Technology
GPT-Realtime: The end of call centers is approaching
With GPT – Realtime, OpenAI has introduced a new, advanced speech-to-speech model. This allows for the creation of voice assistants that can independently and reliably conduct and record conversations. This raises the question: What will happen to all the support staff?
Table of Content
Background: GPT-Realtime as a support replacement
- At the end of August, OpenAI released GPT-Realtime and the associated Realtime API . This is a so-called speech-to-speech model. This means that the artificial intelligence doesn’t have to first translate what it hears into text and then formulate a textual response, which is then output as audio. Instead, it responds directly and in real time to queries. The AI thus conducts a real conversation.
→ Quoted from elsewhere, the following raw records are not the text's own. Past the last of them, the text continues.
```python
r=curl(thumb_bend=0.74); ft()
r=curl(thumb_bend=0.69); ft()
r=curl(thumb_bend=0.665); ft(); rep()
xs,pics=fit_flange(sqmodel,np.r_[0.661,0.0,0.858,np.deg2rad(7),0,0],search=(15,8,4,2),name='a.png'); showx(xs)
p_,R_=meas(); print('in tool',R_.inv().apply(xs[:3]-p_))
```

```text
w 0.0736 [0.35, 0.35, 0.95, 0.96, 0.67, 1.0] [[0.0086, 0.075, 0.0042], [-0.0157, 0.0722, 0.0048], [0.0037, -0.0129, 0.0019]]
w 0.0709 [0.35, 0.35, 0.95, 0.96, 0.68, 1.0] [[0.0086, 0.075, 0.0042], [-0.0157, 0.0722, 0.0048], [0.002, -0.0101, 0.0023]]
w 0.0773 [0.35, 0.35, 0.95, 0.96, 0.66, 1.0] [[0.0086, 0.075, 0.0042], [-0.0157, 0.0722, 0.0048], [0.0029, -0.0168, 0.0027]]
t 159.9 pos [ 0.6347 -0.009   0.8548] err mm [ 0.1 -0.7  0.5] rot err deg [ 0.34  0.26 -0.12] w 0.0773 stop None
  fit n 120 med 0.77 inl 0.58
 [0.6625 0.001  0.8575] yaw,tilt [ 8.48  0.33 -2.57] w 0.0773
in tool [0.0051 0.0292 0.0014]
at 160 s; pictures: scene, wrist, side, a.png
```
- At the launch of GPT-Realtime, the costs are relatively high at $32 per million audio input tokens. Alex Levin, CEO of voice agent specialist Regal.io, writes on LinkedIn that competing products are currently four times cheaper. However, it is expected that OpenAI will be able to quickly reduce costs through mass scaling.
- In addition, more and more companies are massively reducing jobs in their customer service departments . Salesforce CEO Marc Benioff has announced , among other things, that 4,000 customer service positions will be replaced by AI. The employees will reportedly be retained in sales.
Classification: Win-win situation for companies
- Customer service is one of the biggest pain points for every business. Companies that offer no or inadequate support are heavily criticized for this – neobroker Trade Republic is a prime example . However, those who make the effort to build a high-performing support team are faced with very high personnel costs .
- Human support doesn’t even guarantee that customers will be satisfied with the service. A quick look at review portals like Trustpilot is enough. Ultimately, it’s a win-win situation for companies when they integrate voice assistants based on GPT-Realtime.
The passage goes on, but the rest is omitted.